Kazakhstan will be ready to provide infrastructure for the transit of Russian gas to Uzbekistan for the “autumn-winter 2024” once Tashkent and Moscow conclude negotiations over volume and price, Kazakhstan’s Energy Minister Almasadam Satkaliyev said this week. It’s the latest bit of news tied to the prospect of Russia exporting gas to Kazakhstan and Uzbekistan. Despite being both producers and exporters of natural gas themselves, in recent winters Tashkent and Astana have run into energy crunches, squeezed between rising domestic demands and existing contracts with China, the gap exacerbated by aged infrastructure in some cases.

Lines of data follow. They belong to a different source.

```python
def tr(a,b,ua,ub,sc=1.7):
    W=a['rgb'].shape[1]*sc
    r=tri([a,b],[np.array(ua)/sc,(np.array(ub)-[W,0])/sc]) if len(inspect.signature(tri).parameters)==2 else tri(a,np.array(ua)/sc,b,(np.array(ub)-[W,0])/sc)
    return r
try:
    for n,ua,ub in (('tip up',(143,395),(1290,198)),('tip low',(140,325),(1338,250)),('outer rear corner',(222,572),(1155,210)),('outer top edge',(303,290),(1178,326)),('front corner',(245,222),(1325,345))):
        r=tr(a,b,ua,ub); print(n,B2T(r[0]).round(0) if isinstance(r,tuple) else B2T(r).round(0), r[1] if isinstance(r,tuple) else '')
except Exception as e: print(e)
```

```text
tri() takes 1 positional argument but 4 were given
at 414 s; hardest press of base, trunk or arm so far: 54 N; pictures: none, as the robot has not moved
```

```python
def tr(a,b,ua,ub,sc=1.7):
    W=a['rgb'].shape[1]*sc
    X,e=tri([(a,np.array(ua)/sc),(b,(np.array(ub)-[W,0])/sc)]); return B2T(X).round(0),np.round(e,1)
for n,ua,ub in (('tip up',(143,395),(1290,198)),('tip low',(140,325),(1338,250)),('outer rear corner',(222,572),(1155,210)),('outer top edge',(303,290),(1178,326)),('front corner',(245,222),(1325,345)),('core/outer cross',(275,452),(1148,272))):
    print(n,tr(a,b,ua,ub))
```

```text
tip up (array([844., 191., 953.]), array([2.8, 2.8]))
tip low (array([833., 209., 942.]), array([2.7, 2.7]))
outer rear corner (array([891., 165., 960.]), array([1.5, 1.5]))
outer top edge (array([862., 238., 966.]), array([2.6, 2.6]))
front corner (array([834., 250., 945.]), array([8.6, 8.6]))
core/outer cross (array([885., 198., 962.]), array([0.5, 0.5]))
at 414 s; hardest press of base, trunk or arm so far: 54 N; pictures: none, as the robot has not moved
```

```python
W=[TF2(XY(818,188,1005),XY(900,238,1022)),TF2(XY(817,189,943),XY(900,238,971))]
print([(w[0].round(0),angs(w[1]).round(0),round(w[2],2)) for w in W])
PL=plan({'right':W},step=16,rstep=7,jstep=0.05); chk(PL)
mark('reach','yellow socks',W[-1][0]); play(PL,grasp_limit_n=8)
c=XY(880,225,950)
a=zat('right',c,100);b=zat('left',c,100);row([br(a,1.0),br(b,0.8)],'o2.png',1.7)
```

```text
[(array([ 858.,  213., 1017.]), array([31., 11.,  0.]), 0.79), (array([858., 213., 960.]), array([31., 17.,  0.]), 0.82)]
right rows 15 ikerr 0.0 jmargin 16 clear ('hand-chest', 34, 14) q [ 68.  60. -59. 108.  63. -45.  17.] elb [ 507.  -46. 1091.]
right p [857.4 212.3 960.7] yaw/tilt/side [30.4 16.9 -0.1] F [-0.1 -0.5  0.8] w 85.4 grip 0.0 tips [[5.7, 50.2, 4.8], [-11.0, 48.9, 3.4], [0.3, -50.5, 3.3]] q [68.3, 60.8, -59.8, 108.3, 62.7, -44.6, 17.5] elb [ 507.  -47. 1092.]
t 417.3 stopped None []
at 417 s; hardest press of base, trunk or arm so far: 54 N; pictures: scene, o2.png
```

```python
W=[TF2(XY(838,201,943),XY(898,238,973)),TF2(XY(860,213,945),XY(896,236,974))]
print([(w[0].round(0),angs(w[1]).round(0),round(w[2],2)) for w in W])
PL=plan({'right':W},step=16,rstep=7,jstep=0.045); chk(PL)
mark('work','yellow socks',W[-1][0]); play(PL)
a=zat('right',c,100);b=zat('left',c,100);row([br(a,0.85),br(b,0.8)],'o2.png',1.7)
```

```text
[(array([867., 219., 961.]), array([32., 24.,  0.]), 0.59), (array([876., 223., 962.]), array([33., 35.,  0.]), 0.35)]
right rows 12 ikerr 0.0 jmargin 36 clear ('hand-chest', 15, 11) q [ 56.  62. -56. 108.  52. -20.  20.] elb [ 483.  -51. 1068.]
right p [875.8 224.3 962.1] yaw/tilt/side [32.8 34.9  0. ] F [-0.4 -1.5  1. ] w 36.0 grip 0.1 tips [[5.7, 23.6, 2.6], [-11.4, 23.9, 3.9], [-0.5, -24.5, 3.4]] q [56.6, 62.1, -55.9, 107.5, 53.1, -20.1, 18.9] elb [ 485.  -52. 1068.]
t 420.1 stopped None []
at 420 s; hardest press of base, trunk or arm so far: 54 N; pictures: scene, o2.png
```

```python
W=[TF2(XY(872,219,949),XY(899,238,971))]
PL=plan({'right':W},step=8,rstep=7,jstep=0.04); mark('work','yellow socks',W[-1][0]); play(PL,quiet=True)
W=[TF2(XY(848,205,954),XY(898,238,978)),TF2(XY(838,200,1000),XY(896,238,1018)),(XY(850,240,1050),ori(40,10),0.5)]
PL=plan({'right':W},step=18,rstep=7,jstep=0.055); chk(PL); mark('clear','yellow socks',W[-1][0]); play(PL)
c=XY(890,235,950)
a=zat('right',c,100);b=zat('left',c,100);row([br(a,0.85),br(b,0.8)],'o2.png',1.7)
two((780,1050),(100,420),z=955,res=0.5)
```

Although Kazakh and Uzbek officials chaffed at talk of a “gas union” with Russia in late 2022, the idea of importing gas from Russia itself had merit. In January, Gazprom signed “roadmaps” for cooperation with both the Kazakh and Uzbek governments. Details were thin about the roadmaps, but Uzbekistan said it would begin importing Russian gas on March 1.

In February, Uzbek Energy Minister Zhurabek Mirzamakhmudov and his Kazakh counterpart, Bolat Akchulakov (who in April was appointed a presidential adviser) met with Gazprom Chairman Alexey Miller in St. Petersburg and discussed “possibilities” of a trilateral gas arrangement.

Gazeta.uz reported that during the February meeting officials were considering routing gas through the Central Asia-Center (CAC) pipeline (which runs from Turkmenistan through Uzbekistan and Kazakhstan to Russia) and the Bukhara-Ural pipeline, which runs from Uzbekistan through Kazakhstan to Russia. 

A source told the Uzbek media outlet that in order to supply natural gas from Russia to the Central Asian states via the CAC pipeline, significant investments and new compressor stations would be necessary to allow for the reversal of the flow. And in late February, Kazakhstan announced that it planned to start work on a third line for the Bukhara-Ural pipeline, at an estimated cost of $95.6 million.